Put the kettle on and enjoy with your favorite cup of tea. I can honestly say my mood improved immensely when I sat down with my children to eat these tasty treats. I hope they’ll work their magic on you too!

5 thoughts on “Who Knew that Baking is Therapeutic?

    1. That’s a good point. Yet there are so many ways we can choose to use the extra time spent at home. I thought I’d write more but I haven’t been motivated. I find I’m crafting less and baking more than expected. Yes, searching for the positives in this situation…
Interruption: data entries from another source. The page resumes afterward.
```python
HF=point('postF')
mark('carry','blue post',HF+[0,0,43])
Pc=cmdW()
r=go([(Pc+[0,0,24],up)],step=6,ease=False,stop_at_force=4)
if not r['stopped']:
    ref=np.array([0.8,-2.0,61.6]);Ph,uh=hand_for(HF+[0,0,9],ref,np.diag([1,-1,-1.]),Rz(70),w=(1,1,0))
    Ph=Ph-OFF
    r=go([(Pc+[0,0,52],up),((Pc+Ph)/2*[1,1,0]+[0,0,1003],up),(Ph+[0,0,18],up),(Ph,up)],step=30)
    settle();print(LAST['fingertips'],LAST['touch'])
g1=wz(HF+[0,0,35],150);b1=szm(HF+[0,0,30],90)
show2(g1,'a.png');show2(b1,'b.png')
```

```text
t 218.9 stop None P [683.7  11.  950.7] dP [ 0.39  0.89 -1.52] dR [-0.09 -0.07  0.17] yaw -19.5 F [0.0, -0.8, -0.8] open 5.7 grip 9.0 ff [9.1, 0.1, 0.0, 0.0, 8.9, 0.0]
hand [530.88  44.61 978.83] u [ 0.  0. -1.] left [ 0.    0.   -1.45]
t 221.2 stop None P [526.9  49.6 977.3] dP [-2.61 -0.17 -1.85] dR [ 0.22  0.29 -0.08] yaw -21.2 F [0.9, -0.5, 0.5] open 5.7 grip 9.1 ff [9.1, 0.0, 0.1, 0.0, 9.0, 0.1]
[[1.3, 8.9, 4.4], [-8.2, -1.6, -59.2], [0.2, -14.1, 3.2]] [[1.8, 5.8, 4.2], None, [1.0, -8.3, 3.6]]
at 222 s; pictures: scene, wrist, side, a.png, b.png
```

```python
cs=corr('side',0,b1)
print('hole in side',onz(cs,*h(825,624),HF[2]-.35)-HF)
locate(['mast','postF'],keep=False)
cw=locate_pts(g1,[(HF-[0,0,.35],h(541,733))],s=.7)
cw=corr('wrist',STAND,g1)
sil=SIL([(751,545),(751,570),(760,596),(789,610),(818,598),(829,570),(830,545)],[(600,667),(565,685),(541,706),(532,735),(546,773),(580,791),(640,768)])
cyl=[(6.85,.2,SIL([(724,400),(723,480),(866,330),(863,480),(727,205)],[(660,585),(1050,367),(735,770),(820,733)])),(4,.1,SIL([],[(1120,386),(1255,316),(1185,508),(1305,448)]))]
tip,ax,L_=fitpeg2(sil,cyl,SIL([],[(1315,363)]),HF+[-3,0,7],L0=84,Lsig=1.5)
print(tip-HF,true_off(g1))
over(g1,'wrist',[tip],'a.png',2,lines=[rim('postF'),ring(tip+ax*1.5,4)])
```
  1. Since my husband and I are in our mid-eighties we do not find that the pandamic gives us extra time. We have slowed down a real lot. This is why we always are running out of time since everything takes so long to do! Maybe we see our loved ones a bit less than usual.The awful thing is, that no hugging is allowed. This is very stressful! But I can still hug my husband, which is good! 🙂


    1. Here in Ireland everyone over 70 has had to stay inside since the lockdown began. Loss of mobility (and slowing down as you said) is the result for many. This week restrictions were lifted a bit so elderly people can go for a drive or take brief exercise outdoors as long as they avoid contact with people. I imagine it’s so isolating and the lack of hugs is really sad. I’m glad you have Peter and are managing to stay healthy!